= Typology (urban planning and architecture) =

Classification of buildings and urban places

Typology is the study and classification of object types. In urban planning and architecture, typology refers to the task of identifying and grouping buildings and urban spaces according to the similarity of their essential characteristics.

Common examples of essential characteristics include intensity of development (from rural to suburban to urban) and building use (church, hospital, school, apartment, house, etc.) Non-essential characteristics are those which, if modified, would not change the building type. Color, for example, would rarely be considered an essential characteristic of building type. Material, however, may or may not be considered essential depending on how integral the material is to the structure (engineering) and construction (assembly) of the building.

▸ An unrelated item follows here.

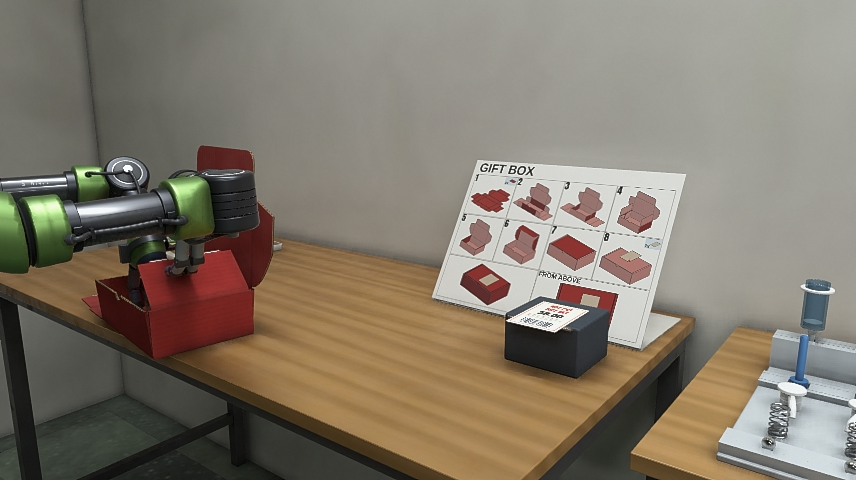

Building types may be further divided into subtypes. For example, among religious structures there are churches and mosques, etc.; among churches there are cathedrals and chapels, etc.; among cathedrals there are gothic and romanesque, etc.

In architecture and urban planning discourse, typology is sometimes distinguished from morphology, which is the study and classification of buildings according to their shape or form (gk. morph). When this dichotomy is employed between typology and morphology, the term typology tends to refer to the more limited aspects of buildings or urban sites specifically related to their use. In other words: typology is use-based classification; morphology is form-based classification.

This distinction is particularly relevant in urban planning and design, where some have begun to question the standard model of single-use zoning codes in favor of form-based zoning codes that regulate development not by use (commercial, residential, industrial, etc) but instead by the shape, size, and placement of buildings on their lots.